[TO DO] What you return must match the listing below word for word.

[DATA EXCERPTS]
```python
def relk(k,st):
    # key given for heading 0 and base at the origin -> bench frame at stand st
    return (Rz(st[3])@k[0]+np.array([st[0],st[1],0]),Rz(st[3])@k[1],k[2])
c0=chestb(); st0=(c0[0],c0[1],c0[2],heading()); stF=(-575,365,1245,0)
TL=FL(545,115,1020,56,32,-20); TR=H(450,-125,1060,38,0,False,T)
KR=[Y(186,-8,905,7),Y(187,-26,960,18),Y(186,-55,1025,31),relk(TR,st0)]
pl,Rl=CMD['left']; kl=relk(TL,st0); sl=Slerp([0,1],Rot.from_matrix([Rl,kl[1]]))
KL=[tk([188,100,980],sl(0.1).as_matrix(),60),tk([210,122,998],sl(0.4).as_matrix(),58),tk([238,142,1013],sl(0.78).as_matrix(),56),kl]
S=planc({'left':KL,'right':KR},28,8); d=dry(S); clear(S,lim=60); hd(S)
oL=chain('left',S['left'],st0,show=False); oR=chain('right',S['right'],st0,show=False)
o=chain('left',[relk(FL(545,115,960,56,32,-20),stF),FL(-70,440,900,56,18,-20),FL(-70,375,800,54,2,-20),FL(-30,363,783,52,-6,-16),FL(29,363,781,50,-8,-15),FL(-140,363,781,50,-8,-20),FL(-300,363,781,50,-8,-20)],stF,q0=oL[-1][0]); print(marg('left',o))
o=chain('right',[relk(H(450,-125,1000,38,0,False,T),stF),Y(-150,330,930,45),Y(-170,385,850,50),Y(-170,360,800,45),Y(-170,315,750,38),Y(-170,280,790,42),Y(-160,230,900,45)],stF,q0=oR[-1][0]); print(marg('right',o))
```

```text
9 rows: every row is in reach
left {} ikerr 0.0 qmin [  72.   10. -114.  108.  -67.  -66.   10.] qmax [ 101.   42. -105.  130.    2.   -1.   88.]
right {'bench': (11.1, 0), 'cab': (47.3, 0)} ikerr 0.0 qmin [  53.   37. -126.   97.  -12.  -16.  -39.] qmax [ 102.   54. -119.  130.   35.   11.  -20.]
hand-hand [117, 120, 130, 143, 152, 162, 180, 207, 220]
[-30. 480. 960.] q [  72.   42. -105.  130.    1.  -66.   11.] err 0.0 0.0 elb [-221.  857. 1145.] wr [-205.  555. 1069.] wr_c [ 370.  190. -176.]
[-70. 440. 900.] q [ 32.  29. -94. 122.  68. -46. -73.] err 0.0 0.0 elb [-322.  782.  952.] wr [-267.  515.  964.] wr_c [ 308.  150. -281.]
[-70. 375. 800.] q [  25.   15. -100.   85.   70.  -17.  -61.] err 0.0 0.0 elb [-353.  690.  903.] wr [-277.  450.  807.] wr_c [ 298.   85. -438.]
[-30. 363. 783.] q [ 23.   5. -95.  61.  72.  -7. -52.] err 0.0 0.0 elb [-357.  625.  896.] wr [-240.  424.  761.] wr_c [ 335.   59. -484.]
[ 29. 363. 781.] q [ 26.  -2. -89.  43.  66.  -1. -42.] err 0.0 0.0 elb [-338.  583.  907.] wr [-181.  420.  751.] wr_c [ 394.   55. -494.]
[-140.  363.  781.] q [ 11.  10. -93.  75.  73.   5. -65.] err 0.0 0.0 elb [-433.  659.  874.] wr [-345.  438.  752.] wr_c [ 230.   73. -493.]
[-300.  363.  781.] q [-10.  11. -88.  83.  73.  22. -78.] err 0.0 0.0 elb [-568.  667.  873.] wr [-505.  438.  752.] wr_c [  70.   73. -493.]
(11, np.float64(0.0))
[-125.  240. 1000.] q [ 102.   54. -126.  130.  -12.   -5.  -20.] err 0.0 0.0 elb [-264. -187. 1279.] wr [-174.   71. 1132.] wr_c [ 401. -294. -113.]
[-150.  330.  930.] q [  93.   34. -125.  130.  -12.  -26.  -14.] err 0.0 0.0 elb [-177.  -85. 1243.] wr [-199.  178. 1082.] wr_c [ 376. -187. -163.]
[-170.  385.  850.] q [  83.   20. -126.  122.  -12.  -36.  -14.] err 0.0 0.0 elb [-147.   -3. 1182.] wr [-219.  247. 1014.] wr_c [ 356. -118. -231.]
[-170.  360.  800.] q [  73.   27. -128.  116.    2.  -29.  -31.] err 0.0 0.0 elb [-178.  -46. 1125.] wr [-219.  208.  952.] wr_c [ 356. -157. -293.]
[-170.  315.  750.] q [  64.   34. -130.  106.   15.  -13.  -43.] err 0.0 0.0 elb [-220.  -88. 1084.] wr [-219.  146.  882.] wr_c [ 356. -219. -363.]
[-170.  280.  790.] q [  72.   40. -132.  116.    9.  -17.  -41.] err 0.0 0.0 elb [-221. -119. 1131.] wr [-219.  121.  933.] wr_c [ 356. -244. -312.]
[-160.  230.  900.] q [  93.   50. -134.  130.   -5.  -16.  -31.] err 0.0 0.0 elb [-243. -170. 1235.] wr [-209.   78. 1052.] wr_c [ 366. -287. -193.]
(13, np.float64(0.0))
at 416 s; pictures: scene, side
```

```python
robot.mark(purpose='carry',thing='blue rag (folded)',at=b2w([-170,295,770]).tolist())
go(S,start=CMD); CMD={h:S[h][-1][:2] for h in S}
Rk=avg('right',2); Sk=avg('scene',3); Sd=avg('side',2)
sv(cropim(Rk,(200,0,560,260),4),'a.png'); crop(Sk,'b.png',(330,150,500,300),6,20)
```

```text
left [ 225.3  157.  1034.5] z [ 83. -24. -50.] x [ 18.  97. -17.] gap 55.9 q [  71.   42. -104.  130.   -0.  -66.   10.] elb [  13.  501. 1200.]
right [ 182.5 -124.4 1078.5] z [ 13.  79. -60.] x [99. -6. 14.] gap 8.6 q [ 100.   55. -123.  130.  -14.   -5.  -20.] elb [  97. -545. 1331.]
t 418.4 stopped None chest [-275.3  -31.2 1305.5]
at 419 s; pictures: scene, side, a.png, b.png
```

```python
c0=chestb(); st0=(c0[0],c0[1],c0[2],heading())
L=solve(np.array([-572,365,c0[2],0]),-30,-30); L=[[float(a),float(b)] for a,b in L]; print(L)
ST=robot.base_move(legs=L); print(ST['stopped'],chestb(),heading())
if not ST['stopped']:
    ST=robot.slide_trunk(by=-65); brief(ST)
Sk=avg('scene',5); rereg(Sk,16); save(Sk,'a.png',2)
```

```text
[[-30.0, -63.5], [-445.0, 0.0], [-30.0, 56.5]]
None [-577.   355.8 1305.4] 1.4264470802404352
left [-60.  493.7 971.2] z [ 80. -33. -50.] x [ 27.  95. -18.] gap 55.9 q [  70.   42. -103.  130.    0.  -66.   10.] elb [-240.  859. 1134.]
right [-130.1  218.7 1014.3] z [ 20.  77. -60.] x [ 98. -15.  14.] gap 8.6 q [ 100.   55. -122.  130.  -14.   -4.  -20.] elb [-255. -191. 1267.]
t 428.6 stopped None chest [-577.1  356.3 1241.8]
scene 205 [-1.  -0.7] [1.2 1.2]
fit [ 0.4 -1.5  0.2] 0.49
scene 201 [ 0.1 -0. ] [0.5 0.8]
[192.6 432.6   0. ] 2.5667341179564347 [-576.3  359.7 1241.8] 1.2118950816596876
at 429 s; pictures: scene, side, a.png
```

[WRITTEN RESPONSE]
```python
def relk(k,st):
    # key given for heading 0 and base at the origin -> bench frame at stand st
    return (Rz(st[3])@k[0]+np.array([st[0],st[1],0]),Rz(st[3])@k[1],k[2])
c0=chestb(); st0=(c0[0],c0[1],c0[2],heading()); stF=(-575,365,1245,0)
TL=FL(545,115,1020,56,32,-20); TR=H(450,-125,1060,38,0,False,T)
KR=[Y(186,-8,905,7),Y(187,-26,960,18),Y(186,-55,1025,31),relk(TR,st0)]
pl,Rl=CMD['left']; kl=relk(TL,st0); sl=Slerp([0,1],Rot.from_matrix([Rl,kl[1]]))
KL=[tk([188,100,980],sl(0.1).as_matrix(),60),tk([210,122,998],sl(0.4).as_matrix(),58),tk([238,142,1013],sl(0.78).as_matrix(),56),kl]
S=planc({'left':KL,'right':KR},28,8); d=dry(S); clear(S,lim=60); hd(S)
oL=chain('left',S['left'],st0,show=False); oR=chain('right',S['right'],st0,show=False)
o=chain('left',[relk(FL(545,115,960,56,32,-20),stF),FL(-70,440,900,56,18,-20),FL(-70,375,800,54,2,-20),FL(-30,363,783,52,-6,-16),FL(29,363,781,50,-8,-15),FL(-140,363,781,50,-8,-20),FL(-300,363,781,50,-8,-20)],stF,q0=oL[-1][0]); print(marg('left',o))
o=chain('right',[relk(H(450,-125,1000,38,0,False,T),stF),Y(-150,330,930,45),Y(-170,385,850,50),Y(-170,360,800,45),Y(-170,315,750,38),Y(-170,280,790,42),Y(-160,230,900,45)],stF,q0=oR[-1][0]); print(marg('right',o))
```

```text
9 rows: every row is in reach
left {} ikerr 0.0 qmin [  72.   10. -114.  108.  -67.  -66.   10.] qmax [ 101.   42. -105.  130.    2.   -1.   88.]
right {'bench': (11.1, 0), 'cab': (47.3, 0)} ikerr 0.0 qmin [  53.   37. -126.   97.  -12.  -16.  -39.] qmax [ 102.   54. -119.  130.   35.   11.  -20.]
hand-hand [117, 120, 130, 143, 152, 162, 180, 207, 220]
[-30. 480. 960.] q [  72.   42. -105.  130.    1.  -66.   11.] err 0.0 0.0 elb [-221.  857. 1145.] wr [-205.  555. 1069.] wr_c [ 370.  190. -176.]
[-70. 440. 900.] q [ 32.  29. -94. 122.  68. -46. -73.] err 0.0 0.0 elb [-322.  782.  952.] wr [-267.  515.  964.] wr_c [ 308.  150. -281.]
[-70. 375. 800.] q [  25.   15. -100.   85.   70.  -17.  -61.] err 0.0 0.0 elb [-353.  690.  903.] wr [-277.  450.  807.] wr_c [ 298.   85. -438.]
[-30. 363. 783.] q [ 23.   5. -95.  61.  72.  -7. -52.] err 0.0 0.0 elb [-357.  625.  896.] wr [-240.  424.  761.] wr_c [ 335.   59. -484.]
[ 29. 363. 781.] q [ 26.  -2. -89.  43.  66.  -1. -42.] err 0.0 0.0 elb [-338.  583.  907.] wr [-181.  420.  751.] wr_c [ 394.   55. -494.]
[-140.  363.  781.] q [ 11.  10. -93.  75.  73.   5. -65.] err 0.0 0.0 elb [-433.  659.  874.] wr [-345.  438.  752.] wr_c [ 230.   73. -493.]
[-300.  363.  781.] q [-10.  11. -88.  83.  73.  22. -78.] err 0.0 0.0 elb [-568.  667.  873.] wr [-505.  438.  752.] wr_c [  70.   73. -493.]
(11, np.float64(0.0))
[-125.  240. 1000.] q [ 102.   54. -126.  130.  -12.   -5.  -20.] err 0.0 0.0 elb [-264. -187. 1279.] wr [-174.   71. 1132.] wr_c [ 401. -294. -113.]
[-150.  330.  930.] q [  93.   34. -125.  130.  -12.  -26.  -14.] err 0.0 0.0 elb [-177.  -85. 1243.] wr [-199.  178. 1082.] wr_c [ 376. -187. -163.]
[-170.  385.  850.] q [  83.   20. -126.  122.  -12.  -36.  -14.] err 0.0 0.0 elb [-147.   -3. 1182.] wr [-219.  247. 1014.] wr_c [ 356. -118. -231.]
[-170.  360.  800.] q [  73.   27. -128.  116.    2.  -29.  -31.] err 0.0 0.0 elb [-178.  -46. 1125.] wr [-219.  208.  952.] wr_c [ 356. -157. -293.]
[-170.  315.  750.] q [  64.   34. -130.  106.   15.  -13.  -43.] err 0.0 0.0 elb [-220.  -88. 1084.] wr [-219.  146.  882.] wr_c [ 356. -219. -363.]
[-170.  280.  790.] q [  72.   40. -132.  116.    9.  -17.  -41.] err 0.0 0.0 elb [-221. -119. 1131.] wr [-219.  121.  933.] wr_c [ 356. -244. -312.]
[-160.  230.  900.] q [  93.   50. -134.  130.   -5.  -16.  -31.] err 0.0 0.0 elb [-243. -170. 1235.] wr [-209.   78. 1052.] wr_c [ 366. -287. -193.]
(13, np.float64(0.0))
at 416 s; pictures: scene, side
```

```python
robot.mark(purpose='carry',thing='blue rag (folded)',at=b2w([-170,295,770]).tolist())
go(S,start=CMD); CMD={h:S[h][-1][:2] for h in S}
Rk=avg('right',2); Sk=avg('scene',3); Sd=avg('side',2)
sv(cropim(Rk,(200,0,560,260),4),'a.png'); crop(Sk,'b.png',(330,150,500,300),6,20)
```

```text
left [ 225.3  157.  1034.5] z [ 83. -24. -50.] x [ 18.  97. -17.] gap 55.9 q [  71.   42. -104.  130.   -0.  -66.   10.] elb [  13.  501. 1200.]
right [ 182.5 -124.4 1078.5] z [ 13.  79. -60.] x [99. -6. 14.] gap 8.6 q [ 100.   55. -123.  130.  -14.   -5.  -20.] elb [  97. -545. 1331.]
t 418.4 stopped None chest [-275.3  -31.2 1305.5]
at 419 s; pictures: scene, side, a.png, b.png
```

```python
c0=chestb(); st0=(c0[0],c0[1],c0[2],heading())
L=solve(np.array([-572,365,c0[2],0]),-30,-30); L=[[float(a),float(b)] for a,b in L]; print(L)
ST=robot.base_move(legs=L); print(ST['stopped'],chestb(),heading())
if not ST['stopped']:
    ST=robot.slide_trunk(by=-65); brief(ST)
Sk=avg('scene',5); rereg(Sk,16); save(Sk,'a.png',2)
```

```text
[[-30.0, -63.5], [-445.0, 0.0], [-30.0, 56.5]]
None [-577.   355.8 1305.4] 1.4264470802404352
left [-60.  493.7 971.2] z [ 80. -33. -50.] x [ 27.  95. -18.] gap 55.9 q [  70.   42. -103.  130.    0.  -66.   10.] elb [-240.  859. 1134.]
right [-130.1  218.7 1014.3] z [ 20.  77. -60.] x [ 98. -15.  14.] gap 8.6 q [ 100.   55. -122.  130.  -14.   -4.  -20.] elb [-255. -191. 1267.]
t 428.6 stopped None chest [-577.1  356.3 1241.8]
scene 205 [-1.  -0.7] [1.2 1.2]
fit [ 0.4 -1.5  0.2] 0.49
scene 201 [ 0.1 -0. ] [0.5 0.8]
[192.6 432.6   0. ] 2.5667341179564347 [-576.3  359.7 1241.8] 1.2118950816596876
at 429 s; pictures: scene, side, a.png
```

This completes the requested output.